The German real estate giants and the referendum for expropriation – A Berlin, on the other hand, he clearly won the referendum that makes “the giants of real estate tremble” for the expropriation of empty houses. In the German capital, 27% of rented real estate assets are in the hands of a few large real estate companies, contrary to the “small” fragmented real estate income in Italy. The two most important German private companies are Deutsche Wohnen (150 thousand apartments in the capital) e Vonovia, who are thinking of one merger worth 80 billion and a half million homes in Germany. After “Big Pharma” and “Big Oil” the dream of “Great rental“.
Housing available and there is no way to keep prices high in Europe a city where the sheer amount of real estate investment has led to a upside monster rents and values of this magnitude: whoever bought a house in 2010 in Berlin would have paid an average of 1,700 euros per square meter and would sell today for 5,000. Introducing a form of “rent control” in 2015 did not slow down the rally: plus 44% on rents over five years. The movements for the house are fierce but the political proposals often hit the rocks of the feasibility economic and legal. In 2019 there was an attempt to impose a ceiling on the cost of rent by law and freeze the rents until 2025. While Bloomberg called it an “incoming disaster”, the Constitutional Court rejected it this year by requiring the restitution of all arrears. The referendum raises the stakes even speaking of expropriation. Which would have its feasibility in Article 15 of the German Constitution, according to the Financial Times.
Ten days before the referendum, Deutsche Wohnen And Vonovia they sold almost 15,000 apartments to the city, worth 2.46 billion euros. There is a plan to sell a total of 20 thousand in exchange for political support for the merger of the maxi group. “With this sale of real estate to municipal building societies, we are fulfilling a central promise in the Berlin Senate,” he said. Rolf Buch, CEO of Vonovia. “We are selling the apartments at a fair price”. The most radical part of the housing movements does not fit in and challenges it.
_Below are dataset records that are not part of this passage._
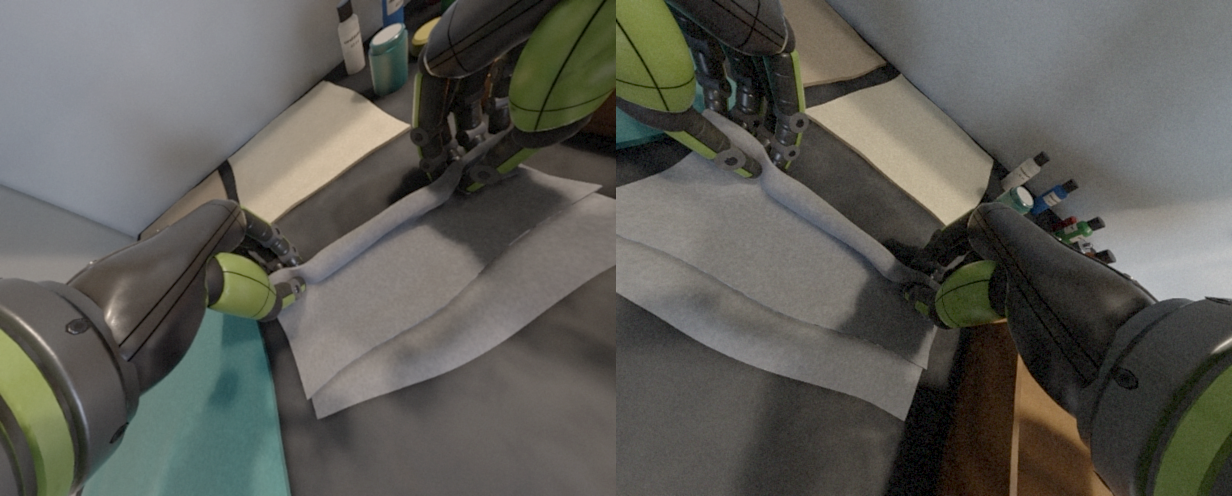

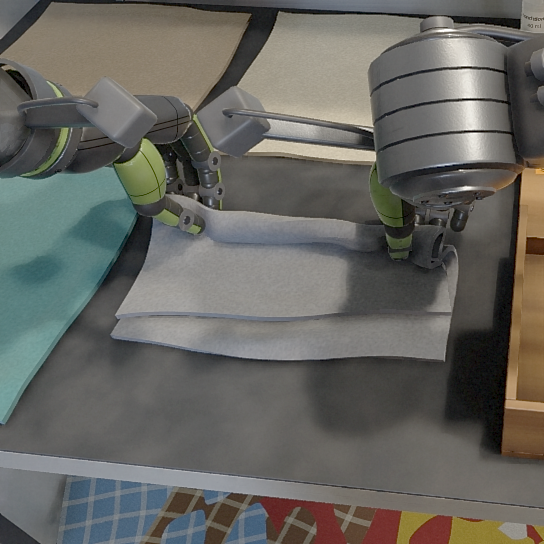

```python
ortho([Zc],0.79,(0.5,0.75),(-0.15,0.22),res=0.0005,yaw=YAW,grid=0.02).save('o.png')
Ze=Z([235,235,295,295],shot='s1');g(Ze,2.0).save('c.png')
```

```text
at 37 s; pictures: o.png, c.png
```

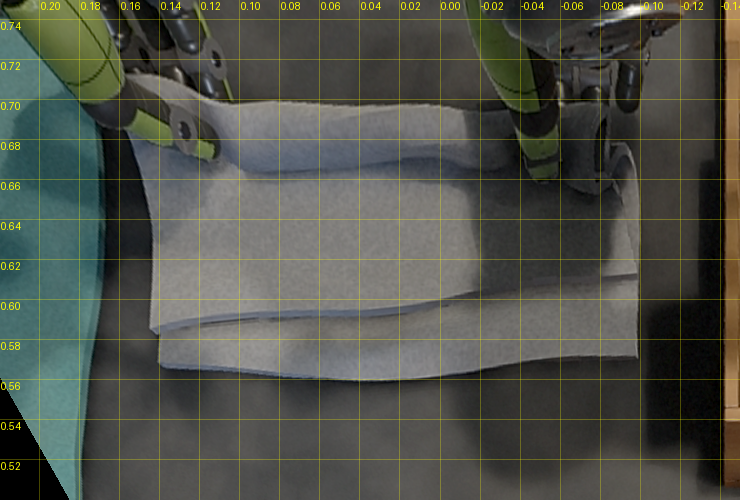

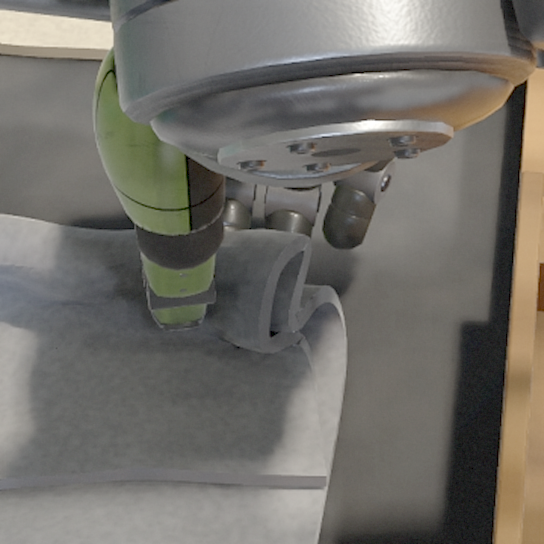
After years of “speculation” – it is the thesis – now the public pays the private individuals dearly and provides them with liquidity for further lucrative financial operations just as the movements take hold. A double gain. Or, to make an Italian parallel, the privatizations of the nineties but on the contrary. Where instead of giving industries and concessions to individuals, it is the latter who pay a high price for their partial and temporary retreat.